Türkiye’nin işgal ettiği ve kuzeyde kendi alt yönetimini kurduğu Kıbrıs’ın kuzey parçasında 2020 Cumhurbaşkanlığı seçimlerinde Cumhurbaşkanı Sn. Akıncı’ya yakın kişiler Milli İstikbarat Teşkilatı tarafından hotellere çağrıldı ve tehdit edildi.
Akıncı bunun üzerine muhattabı olan TC elçisini makamına çağırdı.
Elçi Ali Murat Başçeri KKTC devletinin en üst düzey makamı olan Cumhurbaşkanı Sn. Akıncı’nın bu davetine icabet etmedi.
Seçimlerden sonra 4. Cumhurbaşkanı Akıncı’nın çalışma arkadaşları yani bu devletin en üst düzey makamında bulunan kişinin çalışma arkadaşları Akıncı’ya resmi görevleri icabı çalışmalarına rağmen anavatan Türkiye Cumhuriyeti’ne girişleri yasaklandı.
Biri tehdit mi dedi?
Biri hukuk devleti mi dedi?
Cumhurbaşkanlığı muavinliği ve KKTC Cumhurbaşkanlığı seçimlerinde Türkiye’nin istemediği cumhurbaşkanı adaylarının başlarına gelen şantaj ve tehditleri saymıyorum.
2001 yılında KKTC Başbakanı Dr. Derviş Eroğlu’nun başbakanlık konutunun bombalanmasını saymıyorum.
2004 yılında KKTC Başbakanı Talat’ın evinin önünde patlayan bombayı saymıyorum.
Bütün bu tehditler, saldırılar faili meçhul olarak tarihe geçti.
Türkiye’nin yönettiği ve Kıbrıslı Türklerin canından da malından da sorumlu olduğu bu kuzey parçasında 50 bine yakın silahlı kolluk gücü vardır.
Faşistlerin hepsini kınıyorum.
Faşizme hizmet eden herkesi de kınıyorum.
Ülke diye bize yutturduğunuz coğrafyaya bir bakın.
Bütün bunları Elam mı yaptı?
Elam’ın yapacağından beş beterini yaptınız siz bize!
Tatar Efendi sana sesleniyorum.
Sana kusulan bugün bu nefret, senin ve senin partinin sömürgeciyle yaptığı işbirliği sonucu oluşmuştur.
Sen farkında değilsin.
Bu ülkenin yurtseverleri 22 Mayıs 1958 yılından bu yana tehdit, baskı saldırı ve siyasal suikastlarla yaşamaya çalışıyor.
Yurtsever bir Kıbrıslı Türk olmak demek ölümle birlikte yaşamak demektir.

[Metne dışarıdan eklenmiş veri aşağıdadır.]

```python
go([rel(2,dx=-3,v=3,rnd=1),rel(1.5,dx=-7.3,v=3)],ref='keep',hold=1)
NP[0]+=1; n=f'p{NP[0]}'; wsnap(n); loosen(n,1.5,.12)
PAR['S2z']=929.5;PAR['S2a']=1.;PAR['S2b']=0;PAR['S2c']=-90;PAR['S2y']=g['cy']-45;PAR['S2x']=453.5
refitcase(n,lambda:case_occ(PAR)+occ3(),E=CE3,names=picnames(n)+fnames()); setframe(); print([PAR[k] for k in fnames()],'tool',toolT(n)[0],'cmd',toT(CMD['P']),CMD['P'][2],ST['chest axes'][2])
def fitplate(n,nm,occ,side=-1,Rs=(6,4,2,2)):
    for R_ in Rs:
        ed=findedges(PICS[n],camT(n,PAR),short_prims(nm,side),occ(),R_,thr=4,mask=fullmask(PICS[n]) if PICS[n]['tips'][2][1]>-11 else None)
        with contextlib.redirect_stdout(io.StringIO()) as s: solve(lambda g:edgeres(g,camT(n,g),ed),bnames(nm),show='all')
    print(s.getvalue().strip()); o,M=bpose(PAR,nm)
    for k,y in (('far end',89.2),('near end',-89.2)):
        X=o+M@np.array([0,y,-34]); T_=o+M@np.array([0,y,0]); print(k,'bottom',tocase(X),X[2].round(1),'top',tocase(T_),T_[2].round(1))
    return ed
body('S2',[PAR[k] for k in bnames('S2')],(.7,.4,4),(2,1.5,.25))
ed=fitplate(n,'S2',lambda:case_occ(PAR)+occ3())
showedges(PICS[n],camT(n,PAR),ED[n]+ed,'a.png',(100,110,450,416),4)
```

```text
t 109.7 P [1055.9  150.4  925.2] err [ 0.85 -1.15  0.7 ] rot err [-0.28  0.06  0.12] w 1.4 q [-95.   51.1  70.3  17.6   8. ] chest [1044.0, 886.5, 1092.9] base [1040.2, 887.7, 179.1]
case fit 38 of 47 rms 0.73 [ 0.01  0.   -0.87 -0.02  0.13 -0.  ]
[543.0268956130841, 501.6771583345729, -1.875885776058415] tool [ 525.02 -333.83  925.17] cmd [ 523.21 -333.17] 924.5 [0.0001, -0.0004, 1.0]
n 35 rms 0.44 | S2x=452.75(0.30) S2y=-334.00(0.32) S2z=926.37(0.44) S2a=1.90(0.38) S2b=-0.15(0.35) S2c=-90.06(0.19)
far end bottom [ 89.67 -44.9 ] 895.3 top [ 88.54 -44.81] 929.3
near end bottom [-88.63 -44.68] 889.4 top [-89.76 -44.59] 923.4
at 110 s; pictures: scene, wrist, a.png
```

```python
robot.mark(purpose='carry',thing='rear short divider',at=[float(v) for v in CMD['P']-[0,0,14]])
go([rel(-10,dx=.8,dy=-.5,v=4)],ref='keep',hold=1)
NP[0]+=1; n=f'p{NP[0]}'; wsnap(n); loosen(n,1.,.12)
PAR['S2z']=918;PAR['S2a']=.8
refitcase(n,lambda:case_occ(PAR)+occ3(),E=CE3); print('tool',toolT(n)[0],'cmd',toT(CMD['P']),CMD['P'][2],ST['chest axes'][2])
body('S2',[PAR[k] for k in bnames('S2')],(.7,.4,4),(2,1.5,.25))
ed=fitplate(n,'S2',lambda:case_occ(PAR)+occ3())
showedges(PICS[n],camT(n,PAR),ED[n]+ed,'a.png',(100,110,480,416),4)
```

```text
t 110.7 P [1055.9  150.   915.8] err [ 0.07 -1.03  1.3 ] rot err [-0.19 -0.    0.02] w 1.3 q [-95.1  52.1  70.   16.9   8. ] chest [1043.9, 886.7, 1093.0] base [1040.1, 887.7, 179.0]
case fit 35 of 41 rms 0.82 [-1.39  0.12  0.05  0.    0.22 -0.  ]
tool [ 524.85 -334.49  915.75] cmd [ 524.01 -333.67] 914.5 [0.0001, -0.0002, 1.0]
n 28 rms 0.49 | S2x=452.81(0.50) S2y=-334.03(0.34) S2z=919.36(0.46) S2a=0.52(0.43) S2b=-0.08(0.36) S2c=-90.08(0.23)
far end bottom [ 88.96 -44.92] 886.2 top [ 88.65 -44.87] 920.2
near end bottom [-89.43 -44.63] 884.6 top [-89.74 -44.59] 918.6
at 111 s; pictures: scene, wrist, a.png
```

İnsanların senin için üzüleceğine sana “oh!” çekiyor. Oturup biraz düşünün be efendiler!
Biz nasıl bir kötülük yaptık bu topluma diye!
Bir parça da kendinizi sorgulayın.
UBP 1974’den sonra kurulan bu çürümüş düzenin neresinde olmadı diye!